Indeed, Clinton only seemed to engage with matters Korean when they were on the edge of the precipice. Yet looking back it was perhaps his greatest foreign policy success. He pulled some nuclear teeth without the painful necessity of military dentistry.
It is a pity he never fully appreciated what he had done. But the Republican foreign policy thinkers did. Always more gung-ho on developing America's own land-based system of missile defense, they knew that the only good case they could cite to prove the necessity for it was North Korea.
It is not supposed to break the old time Mutual Assured Destruction relationship with Russia. It is not supposed to neutralize China's deterrent, although it will, since China is not an official "enemy". It can't be used to justify ambitions Iran might have for nuclear weapons since the hostility of now democratic Iran towards the "Great Satan" is much diminished. As for Iraq, thanks to the war, the UN dismantling of its nuclear establishment and the current tight military embargo, Saddam Hussein is light years away from developing long distance rockets with nuclear warheads.

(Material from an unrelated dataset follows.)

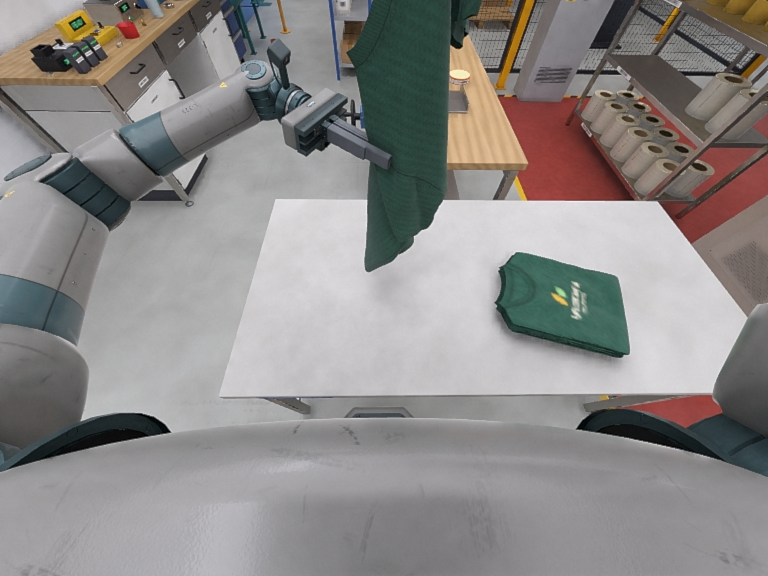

Thus it is only North Korea that can even lend the thin veneer of an argument to this cause so dear to the hearts and minds of those in the Republican administration that temperamentally find it hard to live without a military crusade. And they have behind them the might of the powerful lobby of the US arms industry for which a project of this magnitude promises profits and jobs for decades to come.
In June last year South Korea's peace-minded president, Kim Dae-jung, travelled North to meet his counterpart, Kim Jong-il, in what was by any stretch of the imagination a historic summit. It has set the ball rolling on rapprochement between the two halves of the peninsular, making all manner of difficulties for US foreign policy at large in eastern Asia. A counterpart to Korean pride at the summit's achievements has been a rise in anti-American sentiment in the South. No longer confined to left wing students, mainstream opinion is beginning to wonder about the value of a continued American military presence.

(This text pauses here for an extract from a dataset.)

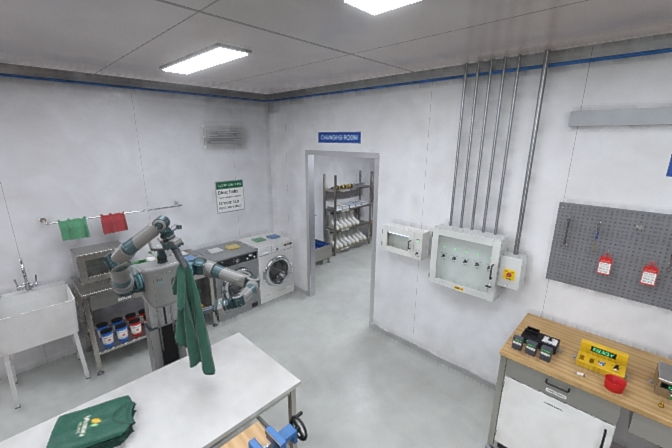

But the ripples run further out that this. Japan that has for long stood four square behind the American military presence in East Asia is now beginning to ask, if there is no longer a need to deter a North Korean attack then is it necessary to have such a large American military presence in Japan? If the sole remaining argument is to balance China, this is, in many influential Japanese eyes, quite counterproductive, working to turn China into the enemy it is not. All along, moreover, the Japanese have held profound reservations about American arguments for missile defense, convinced it will unnecessarily antagonize China.
This brings us to the nub of the argument. China has been an essential interlocutor in persuading Kim Jong il to drop his country's traditional hostile policy to the West. The road to Pyongyang runs, at least for some its length, through Beijing. Washington should expect to be charged a toll, and that for China is an end to America's affair with missile defense.

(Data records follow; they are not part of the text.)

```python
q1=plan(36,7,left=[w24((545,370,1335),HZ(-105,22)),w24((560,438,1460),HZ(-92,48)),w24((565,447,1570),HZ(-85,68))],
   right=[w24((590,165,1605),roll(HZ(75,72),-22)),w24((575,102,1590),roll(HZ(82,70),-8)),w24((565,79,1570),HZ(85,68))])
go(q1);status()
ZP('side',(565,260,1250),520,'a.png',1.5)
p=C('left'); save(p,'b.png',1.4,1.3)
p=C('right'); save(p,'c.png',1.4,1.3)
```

For Cheney and Rumsfeld, who see missile defense as the cutting edge of a new distinct Republican foreign policy, it must seem as if the growing moves towards peace in the Korean peninsular could end up pulling the rug from underneath them. Distrustful anyway of the North's good intentions and tending to believe that Carter, Clinton and South Korea have been duped, it should come as no surprise they are out to sabotage the peace process.
Only one person stands between them and the ear of the president: Secretary of State Colin Powell. The outcome of this potentially deadly dual in the higher echelons of the US government will probably determine whether we have peace in our time in East Asia or not.
Jonathan Power is a freelance columnist based in London.